When I was pregnant with Sofia, I had a hard time imagining what she would be like. How would she be like Amelia? How would she be different? It was hard to wrap my head around having another child that could be anything like my firstborn, but at the same time I found it equally hard to imagine having a child that would be nothing like my first.  I am constantly learning that Sofia is nothing like Amelia.

There’s the obvious differences, such as Sofia’s reddish-orange peach fuzz all over her head and the fact that she’s wearing clothes in the size that actually relates to her age. Amelia’s a little behind on her growth spurts. 😉 But as the months go by I’m seeing more and more of the personality differences.

We knew pretty quickly once we brought Sofi home that we were going to have our hands full. She cries a lot more than Amelia did and still really hasn’t found a way to soothe herself. She is a lot more determined than Amelia was too, hitting milestones  (I kinda hate this kind of talk but it’s the easiest way to describe it) earlier than Amelia. Mainly, I think she is just so enamored with her sister that she is desperate to catch up!

But over the last few weeks a few differences have popped up that some days I feel threaten my sanity. The first is realizing that Sofi is extremely sensitive. As most nursing moms know…teething babies….bite. And it hurts. Period.  When I was having this problem with Amelia I read or was told by other moms to flick their cheeks and tell them no. This method did not faze Amelia whatsoever.
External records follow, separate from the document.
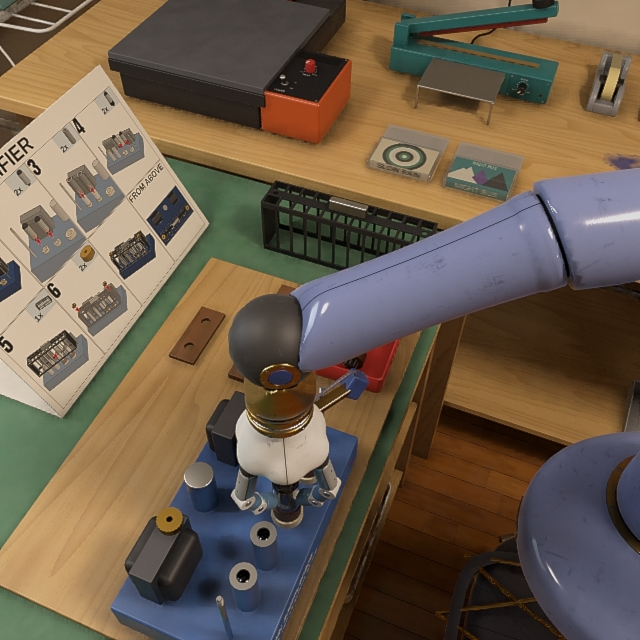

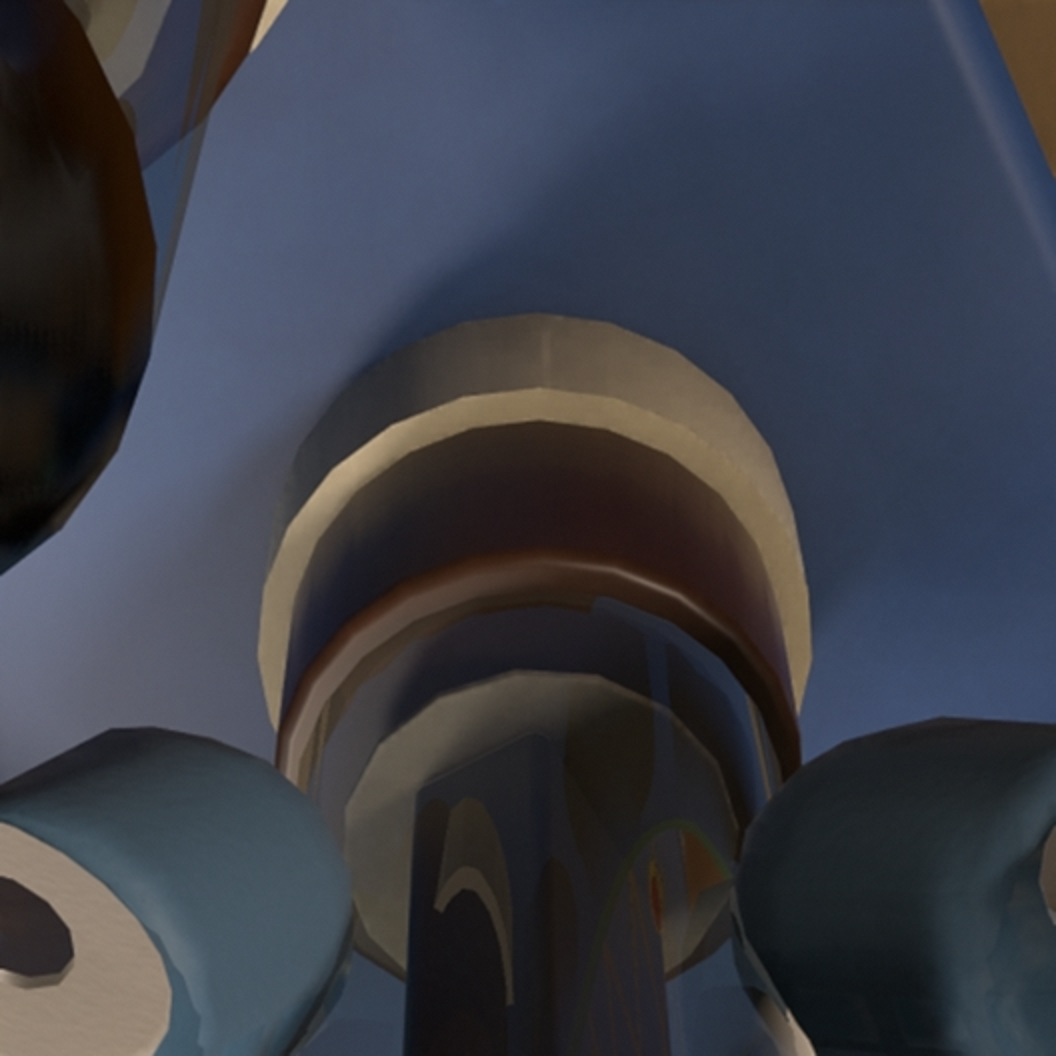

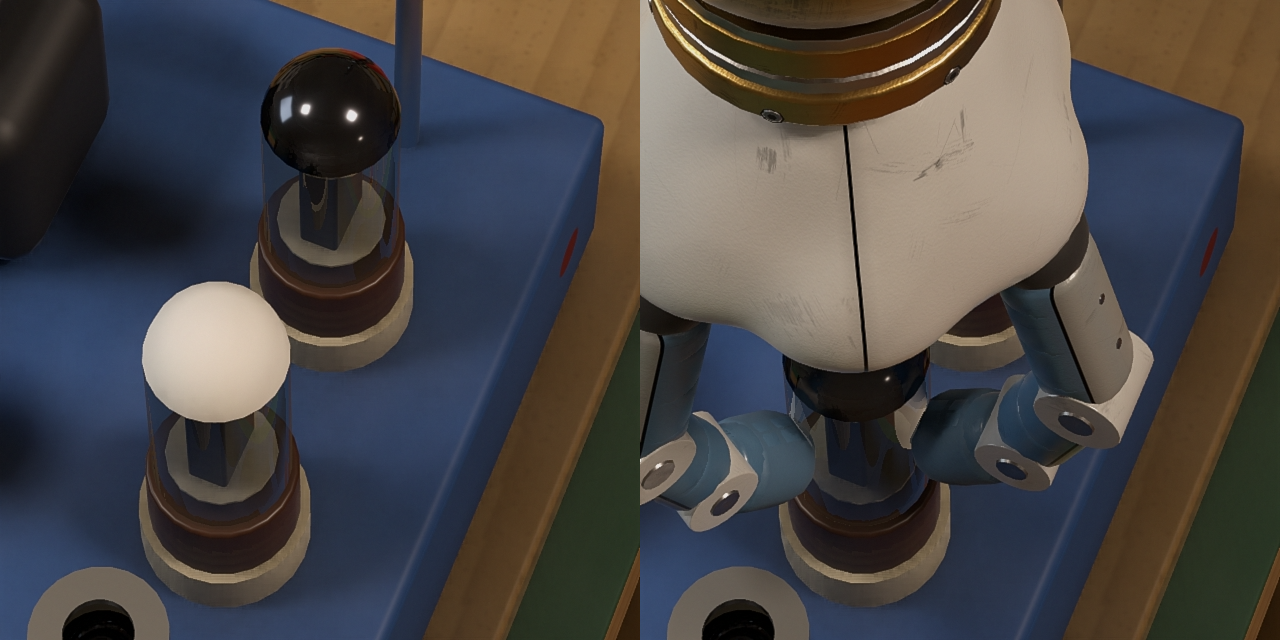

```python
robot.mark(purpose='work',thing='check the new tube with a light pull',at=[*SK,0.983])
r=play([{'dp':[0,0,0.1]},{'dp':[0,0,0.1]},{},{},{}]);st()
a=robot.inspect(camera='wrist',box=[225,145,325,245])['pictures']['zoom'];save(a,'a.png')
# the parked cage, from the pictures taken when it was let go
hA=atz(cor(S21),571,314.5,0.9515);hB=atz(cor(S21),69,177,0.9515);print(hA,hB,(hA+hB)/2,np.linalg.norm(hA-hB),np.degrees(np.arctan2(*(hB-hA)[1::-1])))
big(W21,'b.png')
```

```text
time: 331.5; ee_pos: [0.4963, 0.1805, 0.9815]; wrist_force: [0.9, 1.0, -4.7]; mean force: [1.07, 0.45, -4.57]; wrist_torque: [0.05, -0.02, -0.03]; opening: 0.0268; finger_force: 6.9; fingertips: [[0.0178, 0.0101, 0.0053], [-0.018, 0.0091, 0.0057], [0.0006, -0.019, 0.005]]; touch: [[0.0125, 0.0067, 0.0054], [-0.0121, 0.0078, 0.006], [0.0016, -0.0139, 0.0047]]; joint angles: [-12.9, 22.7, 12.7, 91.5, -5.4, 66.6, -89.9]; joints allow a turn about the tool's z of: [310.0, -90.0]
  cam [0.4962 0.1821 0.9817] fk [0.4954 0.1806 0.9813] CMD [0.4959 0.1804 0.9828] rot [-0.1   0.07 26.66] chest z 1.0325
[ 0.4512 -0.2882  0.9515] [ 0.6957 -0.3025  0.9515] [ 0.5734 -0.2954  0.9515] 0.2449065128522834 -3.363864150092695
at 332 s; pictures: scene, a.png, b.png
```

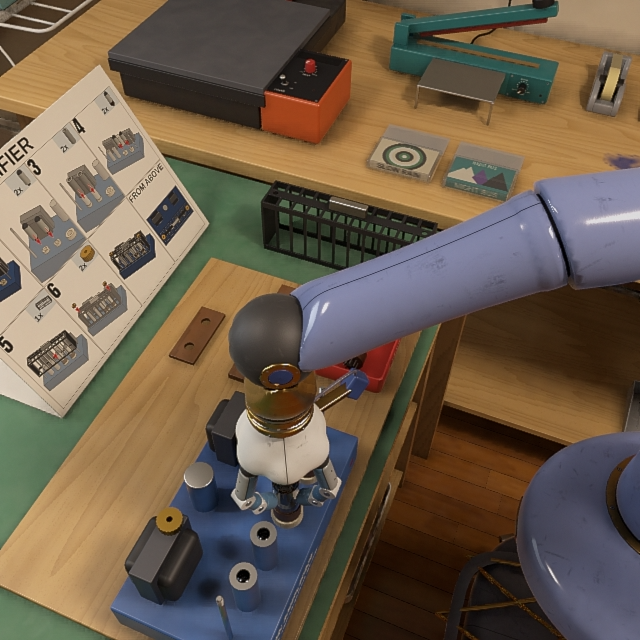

So when I ran into this problem with Sofi for the first time, I tapped her cheek with two fingers and said no in a stern voice. She looked at me, the bottom lip popped out and she bawled! For several minutes after, while I was trying to soothe her, every time she made eye contact with me she’d start crying again! Oh my word. It broke my heart. The same thing happened again this morning but this time I didn’t tap her, I just said no Sofi! Then came the waterworks. It’s going to be really hard to learn how to discipline her without overwhelming her sensitive spirit. She’s just like her mama, that girl.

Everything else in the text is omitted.